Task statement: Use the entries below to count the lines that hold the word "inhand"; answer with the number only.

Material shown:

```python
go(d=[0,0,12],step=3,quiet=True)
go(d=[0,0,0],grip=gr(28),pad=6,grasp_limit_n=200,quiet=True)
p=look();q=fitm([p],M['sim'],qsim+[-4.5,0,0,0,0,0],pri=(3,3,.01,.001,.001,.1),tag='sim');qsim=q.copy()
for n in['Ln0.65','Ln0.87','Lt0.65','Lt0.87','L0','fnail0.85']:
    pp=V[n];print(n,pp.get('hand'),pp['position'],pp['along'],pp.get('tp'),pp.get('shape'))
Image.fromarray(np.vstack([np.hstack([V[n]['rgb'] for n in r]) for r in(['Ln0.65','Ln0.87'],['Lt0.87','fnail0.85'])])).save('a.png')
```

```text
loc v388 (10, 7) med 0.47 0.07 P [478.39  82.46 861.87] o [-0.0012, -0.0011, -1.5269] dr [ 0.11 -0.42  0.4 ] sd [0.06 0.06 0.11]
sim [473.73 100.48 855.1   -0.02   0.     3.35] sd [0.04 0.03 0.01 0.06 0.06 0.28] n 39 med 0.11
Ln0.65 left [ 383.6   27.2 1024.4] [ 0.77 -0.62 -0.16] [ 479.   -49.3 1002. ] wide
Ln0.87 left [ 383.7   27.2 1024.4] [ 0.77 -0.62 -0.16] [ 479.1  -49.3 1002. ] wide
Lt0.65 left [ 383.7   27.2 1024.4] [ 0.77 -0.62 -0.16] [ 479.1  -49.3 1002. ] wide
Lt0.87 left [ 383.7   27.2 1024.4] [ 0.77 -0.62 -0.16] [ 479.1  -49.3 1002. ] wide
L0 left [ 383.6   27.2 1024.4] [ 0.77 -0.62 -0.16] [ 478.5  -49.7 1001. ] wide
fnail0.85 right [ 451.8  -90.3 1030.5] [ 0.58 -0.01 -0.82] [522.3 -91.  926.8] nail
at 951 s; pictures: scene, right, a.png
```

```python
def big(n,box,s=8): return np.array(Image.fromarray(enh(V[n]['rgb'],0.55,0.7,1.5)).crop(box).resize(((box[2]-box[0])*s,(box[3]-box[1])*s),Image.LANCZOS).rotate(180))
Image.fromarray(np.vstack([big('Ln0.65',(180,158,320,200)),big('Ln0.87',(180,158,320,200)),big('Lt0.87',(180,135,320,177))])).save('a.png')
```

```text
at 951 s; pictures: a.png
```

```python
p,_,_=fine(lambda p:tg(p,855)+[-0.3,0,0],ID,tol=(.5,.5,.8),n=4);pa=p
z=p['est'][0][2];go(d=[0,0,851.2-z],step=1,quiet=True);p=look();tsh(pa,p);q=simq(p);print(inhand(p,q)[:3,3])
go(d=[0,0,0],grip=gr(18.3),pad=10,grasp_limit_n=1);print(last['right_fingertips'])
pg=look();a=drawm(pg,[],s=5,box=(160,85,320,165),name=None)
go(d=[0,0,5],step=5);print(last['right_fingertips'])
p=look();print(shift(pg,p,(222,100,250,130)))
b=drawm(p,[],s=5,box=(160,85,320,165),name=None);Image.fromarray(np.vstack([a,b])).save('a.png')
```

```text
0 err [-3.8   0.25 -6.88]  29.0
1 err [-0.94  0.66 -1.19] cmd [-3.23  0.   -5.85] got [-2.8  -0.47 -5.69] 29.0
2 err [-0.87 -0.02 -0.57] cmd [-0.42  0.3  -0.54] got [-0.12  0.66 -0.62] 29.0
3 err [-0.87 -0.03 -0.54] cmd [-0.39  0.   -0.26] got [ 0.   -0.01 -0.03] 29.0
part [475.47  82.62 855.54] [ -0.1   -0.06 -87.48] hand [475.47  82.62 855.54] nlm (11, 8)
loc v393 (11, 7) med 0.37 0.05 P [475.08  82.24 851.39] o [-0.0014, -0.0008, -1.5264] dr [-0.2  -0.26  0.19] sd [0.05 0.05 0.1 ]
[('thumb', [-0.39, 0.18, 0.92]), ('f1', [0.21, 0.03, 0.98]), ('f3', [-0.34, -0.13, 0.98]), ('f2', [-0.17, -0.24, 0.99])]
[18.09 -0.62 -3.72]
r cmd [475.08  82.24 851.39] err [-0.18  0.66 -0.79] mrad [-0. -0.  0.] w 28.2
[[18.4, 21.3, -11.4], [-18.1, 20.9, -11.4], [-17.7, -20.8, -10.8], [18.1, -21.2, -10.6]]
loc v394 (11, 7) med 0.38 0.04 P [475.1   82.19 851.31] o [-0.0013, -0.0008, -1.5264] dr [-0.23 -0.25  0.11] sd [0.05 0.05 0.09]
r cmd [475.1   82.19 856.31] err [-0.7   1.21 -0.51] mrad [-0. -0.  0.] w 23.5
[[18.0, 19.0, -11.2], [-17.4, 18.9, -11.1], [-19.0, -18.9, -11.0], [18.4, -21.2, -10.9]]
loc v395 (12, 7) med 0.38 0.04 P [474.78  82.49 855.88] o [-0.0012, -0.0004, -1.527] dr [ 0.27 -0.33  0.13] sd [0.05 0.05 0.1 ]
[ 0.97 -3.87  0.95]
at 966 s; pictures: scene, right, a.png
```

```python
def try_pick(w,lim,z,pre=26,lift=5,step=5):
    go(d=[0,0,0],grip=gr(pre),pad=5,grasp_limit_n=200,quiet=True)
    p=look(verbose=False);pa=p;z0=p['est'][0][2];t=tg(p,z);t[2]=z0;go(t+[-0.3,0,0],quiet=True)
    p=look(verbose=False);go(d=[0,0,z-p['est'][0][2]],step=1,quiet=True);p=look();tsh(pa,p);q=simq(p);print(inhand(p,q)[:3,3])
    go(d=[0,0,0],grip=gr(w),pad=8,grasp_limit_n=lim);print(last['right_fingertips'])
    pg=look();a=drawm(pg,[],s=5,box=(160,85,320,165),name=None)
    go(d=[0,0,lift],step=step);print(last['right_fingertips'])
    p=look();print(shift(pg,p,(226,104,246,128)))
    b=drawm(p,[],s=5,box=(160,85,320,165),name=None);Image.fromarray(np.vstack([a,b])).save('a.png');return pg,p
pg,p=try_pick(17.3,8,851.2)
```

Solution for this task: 2